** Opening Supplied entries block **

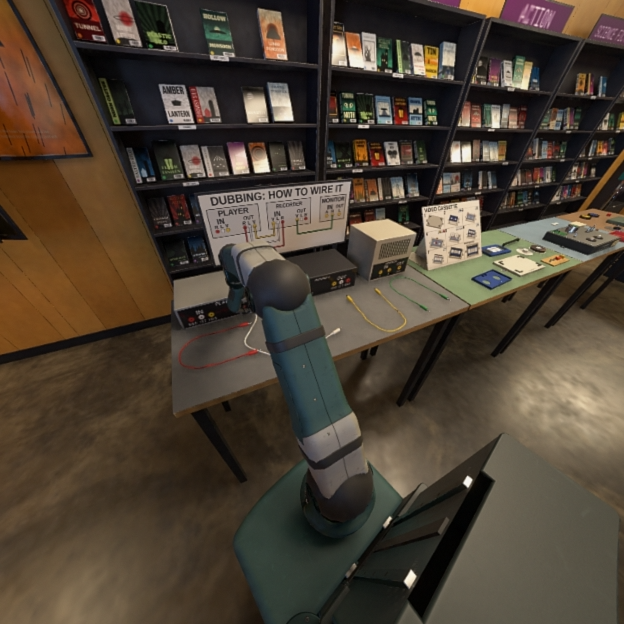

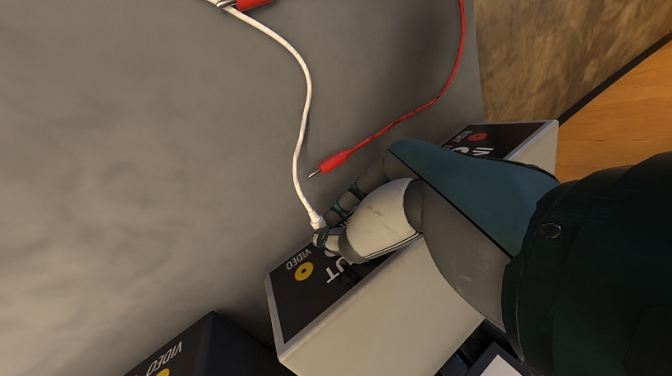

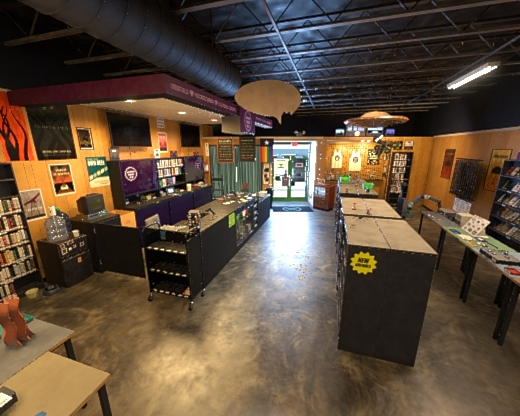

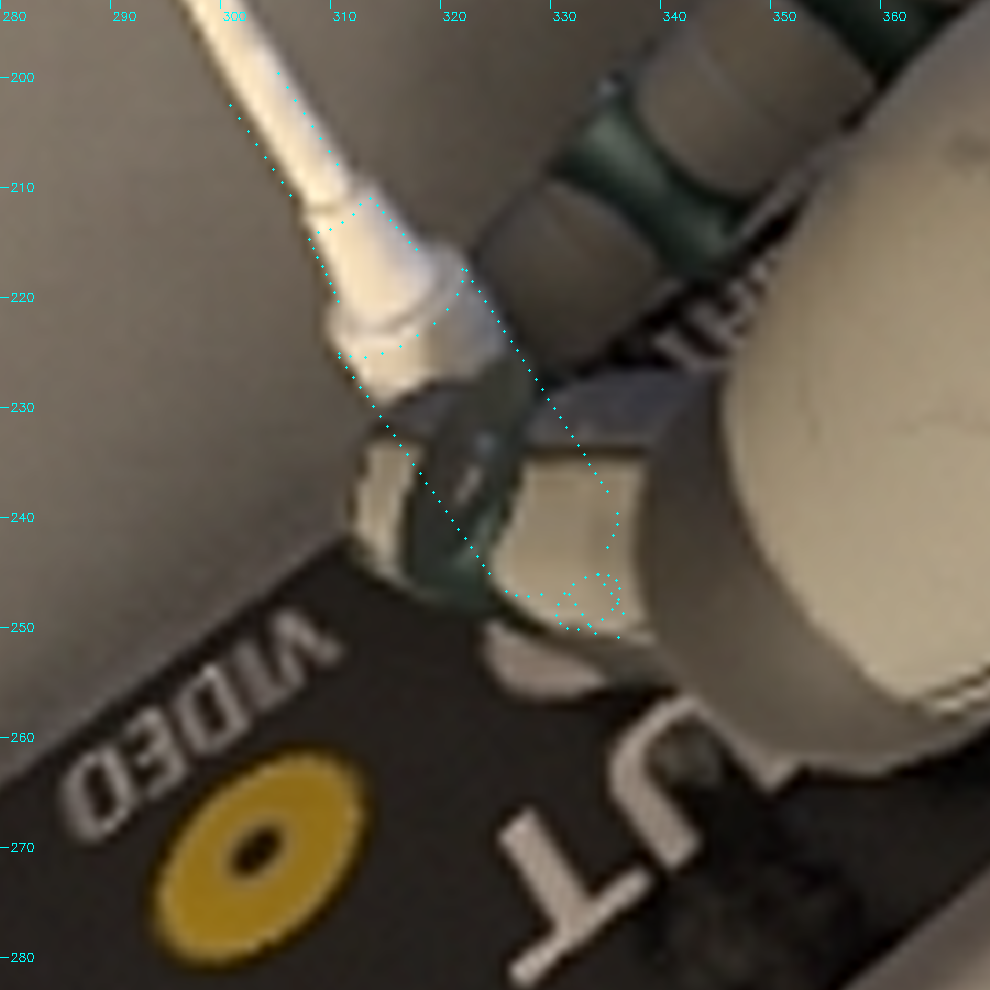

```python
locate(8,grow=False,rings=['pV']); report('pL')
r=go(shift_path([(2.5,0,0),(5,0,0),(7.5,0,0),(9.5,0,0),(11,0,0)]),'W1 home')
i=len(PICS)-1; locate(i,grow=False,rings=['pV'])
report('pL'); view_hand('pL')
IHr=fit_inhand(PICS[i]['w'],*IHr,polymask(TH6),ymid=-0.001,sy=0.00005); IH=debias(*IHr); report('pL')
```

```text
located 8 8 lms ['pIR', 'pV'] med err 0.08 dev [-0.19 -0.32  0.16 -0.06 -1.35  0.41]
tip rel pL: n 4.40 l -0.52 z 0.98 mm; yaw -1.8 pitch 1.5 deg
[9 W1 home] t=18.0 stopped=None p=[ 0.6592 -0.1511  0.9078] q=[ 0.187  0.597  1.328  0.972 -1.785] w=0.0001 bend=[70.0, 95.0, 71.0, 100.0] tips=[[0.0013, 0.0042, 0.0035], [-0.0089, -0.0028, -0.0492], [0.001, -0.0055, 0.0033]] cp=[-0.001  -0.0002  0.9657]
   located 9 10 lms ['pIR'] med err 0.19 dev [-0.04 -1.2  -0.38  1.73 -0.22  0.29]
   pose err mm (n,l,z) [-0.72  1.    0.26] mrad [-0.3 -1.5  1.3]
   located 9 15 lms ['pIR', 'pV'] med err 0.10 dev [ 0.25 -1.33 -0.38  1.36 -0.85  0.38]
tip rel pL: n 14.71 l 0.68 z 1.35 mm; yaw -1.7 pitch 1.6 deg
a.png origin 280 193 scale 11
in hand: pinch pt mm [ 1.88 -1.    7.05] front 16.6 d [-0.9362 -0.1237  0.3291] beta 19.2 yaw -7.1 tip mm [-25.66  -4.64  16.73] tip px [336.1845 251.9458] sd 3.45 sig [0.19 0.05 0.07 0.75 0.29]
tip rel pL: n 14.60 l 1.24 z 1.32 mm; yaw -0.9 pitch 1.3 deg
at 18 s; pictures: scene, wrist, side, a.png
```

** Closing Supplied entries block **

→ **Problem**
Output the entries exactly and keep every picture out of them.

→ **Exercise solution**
```python
locate(8,grow=False,rings=['pV']); report('pL')
r=go(shift_path([(2.5,0,0),(5,0,0),(7.5,0,0),(9.5,0,0),(11,0,0)]),'W1 home')
i=len(PICS)-1; locate(i,grow=False,rings=['pV'])
report('pL'); view_hand('pL')
IHr=fit_inhand(PICS[i]['w'],*IHr,polymask(TH6),ymid=-0.001,sy=0.00005); IH=debias(*IHr); report('pL')
```

```text
located 8 8 lms ['pIR', 'pV'] med err 0.08 dev [-0.19 -0.32  0.16 -0.06 -1.35  0.41]
tip rel pL: n 4.40 l -0.52 z 0.98 mm; yaw -1.8 pitch 1.5 deg
[9 W1 home] t=18.0 stopped=None p=[ 0.6592 -0.1511  0.9078] q=[ 0.187  0.597  1.328  0.972 -1.785] w=0.0001 bend=[70.0, 95.0, 71.0, 100.0] tips=[[0.0013, 0.0042, 0.0035], [-0.0089, -0.0028, -0.0492], [0.001, -0.0055, 0.0033]] cp=[-0.001  -0.0002  0.9657]
   located 9 10 lms ['pIR'] med err 0.19 dev [-0.04 -1.2  -0.38  1.73 -0.22  0.29]
   pose err mm (n,l,z) [-0.72  1.    0.26] mrad [-0.3 -1.5  1.3]
   located 9 15 lms ['pIR', 'pV'] med err 0.10 dev [ 0.25 -1.33 -0.38  1.36 -0.85  0.38]
tip rel pL: n 14.71 l 0.68 z 1.35 mm; yaw -1.7 pitch 1.6 deg
a.png origin 280 193 scale 11
in hand: pinch pt mm [ 1.88 -1.    7.05] front 16.6 d [-0.9362 -0.1237  0.3291] beta 19.2 yaw -7.1 tip mm [-25.66  -4.64  16.73] tip px [336.1845 251.9458] sd 3.45 sig [0.19 0.05 0.07 0.75 0.29]
tip rel pL: n 14.60 l 1.24 z 1.32 mm; yaw -0.9 pitch 1.3 deg
at 18 s; pictures: scene, wrist, side, a.png
```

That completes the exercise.